Currently, I am suffering with “perfectionist” obsessions over language and communication. I couldn’t even begin to express the anxiety that preceded this post. Or ANY form of communication, be it verbal or written. Writing work related emails is when my anxiety is at its worst - I end up agggonnnizzinngg over every word. It’s actually bred a compulsive behavior around looking up synonyms to words. If I didn’t have my phone to constantly google words, I think I’d fall apart. The idea behind it all is that I’ve somehow sustained brain damage through the use of (prescribed and responsibly taken) medications. There are two crucial pieces to this puzzle, one, my coming off of Zoloft (which I had taken for over 6 years), and the introduction of Concerta (which I swiftly tossed due to an unfortunate “last dose” that skyrocketed my OCD and anxiety). I should mention that that last dose was the only dose taken without the Zoloft in tandem. Which leads me to believe that the Zoloft had functioned to offset some of the Concerta’s more undesirable side effects. Anyway, I’m now convinced that the Concerta has rewired my brain for the worse, and I’m left with a scrambled brain suffering from poor word recall. Mind you, I was only on 18 mg XR (for a total of 2 months). I did however, only take it as needed. Which perhaps wasn’t wise? It’s just that I felt that it was too much (or I guess too strong) to take on a daily basis. However, it helped immensely when I was on it (particularly with the Zoloft). I should mention that I went on this medication in the first place because of (disruptive) issues with concentration and motivation. Most people find the comorbity of ADD and OCD impossible, that there’s an inherent contradiction in their simultaneous presentation. Well, take it from me, it’s possible.

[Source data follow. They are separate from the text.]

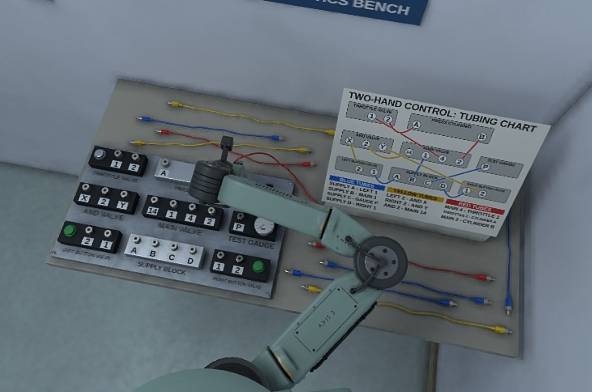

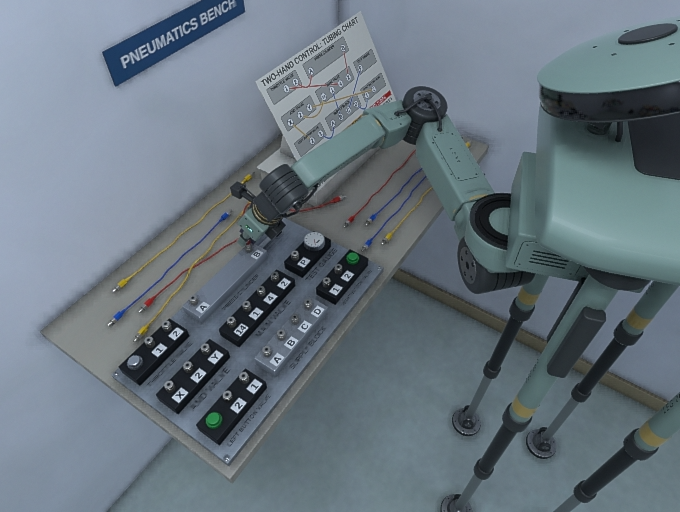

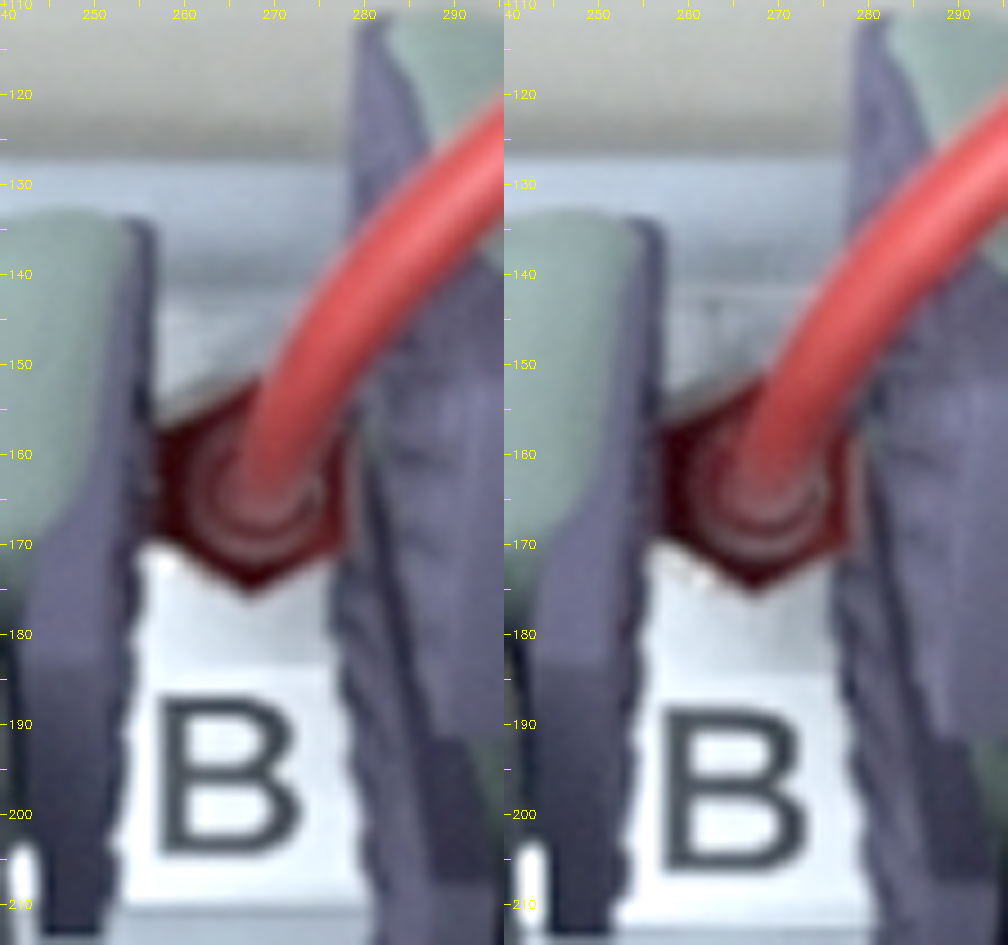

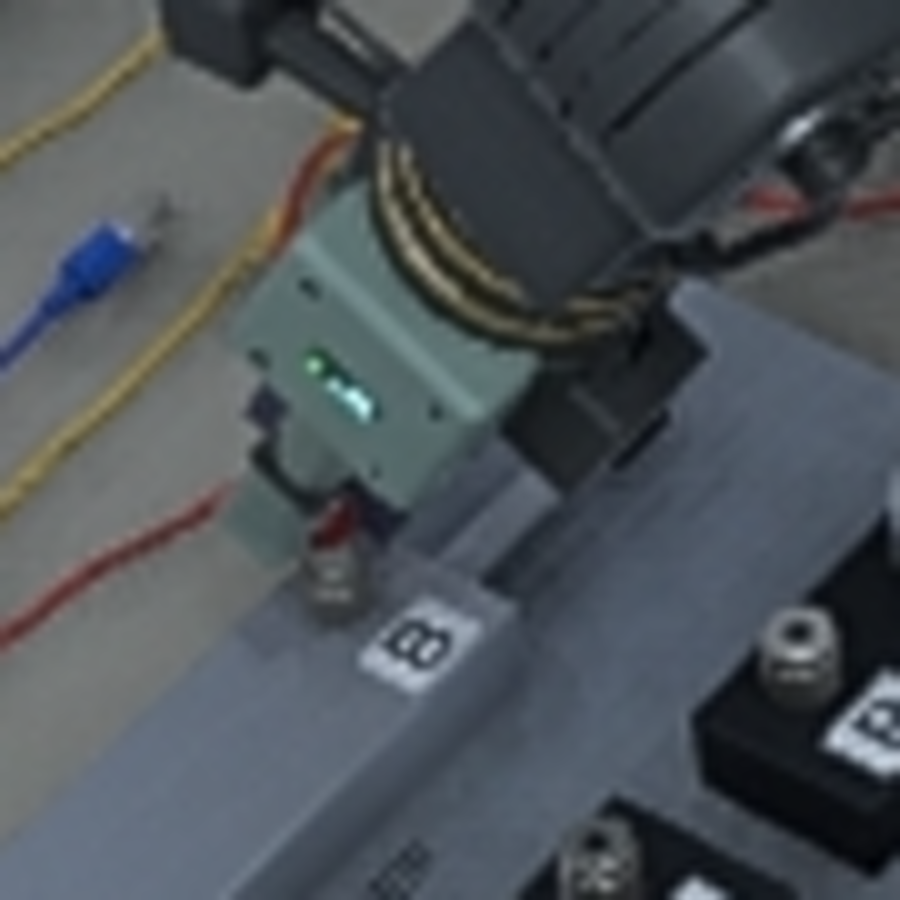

My next step in recovery is to reach out to a therapist and a psychiatrist. With the latter, I’d like to discuss going back on an SSRI, and perhaps find a more appropriate solution to my ADD. Perhaps a gentler medication? Maybe none at all if they’ll all inevitably impact/aggravate my OCD. With the former, I’d like to establish ongoing sessions, maybe even engage in CBT, something I’ve actually not tried before.

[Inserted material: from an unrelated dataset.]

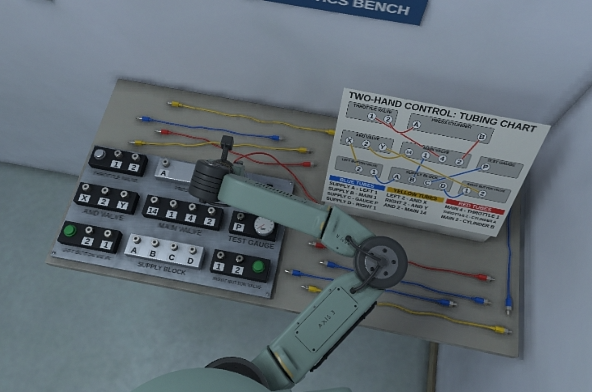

*Update: I forgot to mention that I am a writer, in terms of vocation and personal interest. Therefore, it’s no surprise that my OCD would latch on to the one thing that provides both meaning and financial security/stability. Typical.
So, in closing, I’d like to ask this: have any of you suffered with anxiety and OCD around communication? Particularly to do with perfectionism? And if so, how has it manifested exactly? And what’s worked regarding treatment?
I’m so thankful that these online communities exist, and I so look forward to “hearing” your thoughts and experiences.